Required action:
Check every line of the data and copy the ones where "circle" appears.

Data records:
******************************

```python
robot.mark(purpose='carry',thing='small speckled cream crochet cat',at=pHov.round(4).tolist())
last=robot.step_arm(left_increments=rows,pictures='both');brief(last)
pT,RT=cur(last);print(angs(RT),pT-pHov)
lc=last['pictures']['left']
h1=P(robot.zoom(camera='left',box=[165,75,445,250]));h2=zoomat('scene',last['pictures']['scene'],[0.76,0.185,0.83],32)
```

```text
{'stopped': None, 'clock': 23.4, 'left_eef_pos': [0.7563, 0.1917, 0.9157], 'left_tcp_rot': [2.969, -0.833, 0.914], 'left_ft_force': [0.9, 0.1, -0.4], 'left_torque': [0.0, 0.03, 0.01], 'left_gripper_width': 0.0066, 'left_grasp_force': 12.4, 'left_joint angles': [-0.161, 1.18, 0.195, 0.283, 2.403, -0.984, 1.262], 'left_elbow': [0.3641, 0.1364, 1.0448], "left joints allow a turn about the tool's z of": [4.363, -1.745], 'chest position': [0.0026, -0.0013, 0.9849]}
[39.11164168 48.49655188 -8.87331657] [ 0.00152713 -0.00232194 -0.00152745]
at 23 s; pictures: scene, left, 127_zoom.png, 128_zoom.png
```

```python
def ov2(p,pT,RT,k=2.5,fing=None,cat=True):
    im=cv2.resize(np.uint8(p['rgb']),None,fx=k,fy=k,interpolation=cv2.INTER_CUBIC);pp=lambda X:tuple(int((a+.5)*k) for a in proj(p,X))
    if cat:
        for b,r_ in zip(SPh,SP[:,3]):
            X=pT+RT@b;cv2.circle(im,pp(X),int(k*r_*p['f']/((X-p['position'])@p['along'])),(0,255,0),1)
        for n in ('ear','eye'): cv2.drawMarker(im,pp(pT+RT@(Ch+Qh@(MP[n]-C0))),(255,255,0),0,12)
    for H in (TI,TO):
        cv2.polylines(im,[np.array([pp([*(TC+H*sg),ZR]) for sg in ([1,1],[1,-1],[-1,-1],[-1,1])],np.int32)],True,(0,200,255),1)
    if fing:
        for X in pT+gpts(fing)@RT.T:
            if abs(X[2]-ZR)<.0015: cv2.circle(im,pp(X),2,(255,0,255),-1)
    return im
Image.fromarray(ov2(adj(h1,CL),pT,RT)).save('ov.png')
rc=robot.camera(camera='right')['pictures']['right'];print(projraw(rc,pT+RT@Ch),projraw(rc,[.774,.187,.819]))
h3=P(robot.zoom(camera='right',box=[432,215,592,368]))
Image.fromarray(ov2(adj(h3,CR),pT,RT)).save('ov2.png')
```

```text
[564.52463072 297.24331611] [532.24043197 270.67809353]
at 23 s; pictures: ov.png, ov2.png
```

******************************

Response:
            X=pT+RT@b;cv2.circle(im,pp(X),int(k*r_*p['f']/((X-p['position'])@p['along'])),(0,255,0),1)
            if abs(X[2]-ZR)<.0015: cv2.circle(im,pp(X),2,(255,0,255),-1)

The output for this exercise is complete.